CSE 505 -- Rough Notes on Formal Semantics

Syntax: structure of a language
Semantics: its meaning

BNF is almost univerally used for specifying the syntax of a language. BNF describes context-free grammars -- which isn't sufficient to capture requirements such as declaration before use. These are often specified informally via a programming language report, and checked in a semantic checking phase of a compiler. Another technique is using attribute grammars or the like to capture semantic checks.

Kinds of semantics

Static semantics: the static properties of the program
Dynamic semantics: the dynamic behavior of the program Some flavors of dynamic semantics:

Operational Semantics

The operational semantics of side-effect-free languages such as CLP languages or pure functional languages is almost invariably defined using rewriting rules. This produces a very clean description, which lends itself to a direct implementation strategy. Optimizations may be important for efficiency, but we normally want them to preserve meaning, that is, any optimized program should produce the same results as an unoptimized one.

For CLP languages, derivation trees are the standard way of providing an operational semantics. A derivation step (remember from CLP?) is a rewrite rule, rewriting a state <G0|C0> to another state <G1|C1>

For functional languages, rewriting is again the standard way of providing an operational semantics. See separate handout on Applicative vs Normal Order Evaluation in Functional Languages.

An operational semantics for an imperative language will generally be more complex, due to the need to account for state. Some interesting examples include the Smalltalk byte code definitions and the Lisp meta-circular interpreter (Lisp written in Lisp).

Axiomatic Semantics

In axiomatic semantics we formally specify predicates that hold before and after execution of a statement. Statements are defined by how they modify these relations.

We will write

{P} S {R}
to mean "if predicate P is true before program S starts, and S terminates successfully, then R will be true after S terminates."

Examples (taken from Raphael Finkel, "Advanced Programming Language Design"):

Axiom of assignment

{P[x->y]} x := y {P}
where
       x is an identifier
       y is an expression without side effects, possibly containing x
{P[x->y]} means the predicate P with all occurrences of x replaced by y.

Examples:

If we want x>0 to be true after the execution of x := y then y>0 must be true before the execution of the assignment.

If we want x>1 to be true after the execution of x := x+1 then x+1>1, in other words x>0, must be true before the execution of the assignment.

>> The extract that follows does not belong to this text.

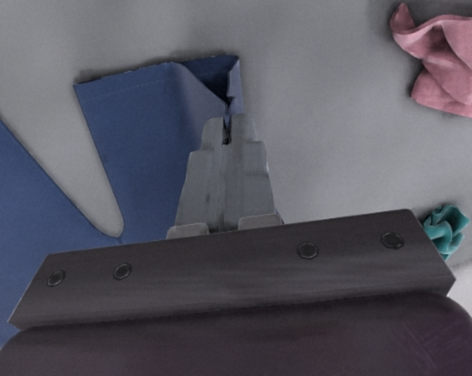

Caution: the axiom of assignment does not hold in the presence of aliasing!!

Axiom of composition:

if {P} S1 {Q} and {Q} S2 {R} then {P} S1; S2 {R}
Axiom of iteration:
if {P and B} S {P} then
   {P} while B do S end {not B and P}
We can have pre- and postconditions of various strengths. The strongest possible condition is false (it doesn't hold for any program state). The weakest possible condition is true (it holds for any program state). Examples:
{true} S {false}
holds only for non-terminating programs.
{false} S {true} 
holds for all programs.

Weakest precondition. What is the weakest precondition for a program for a given postcondition?

Denotational Semantics

We'll cover this on the whiteboard, working from the Tennent paper.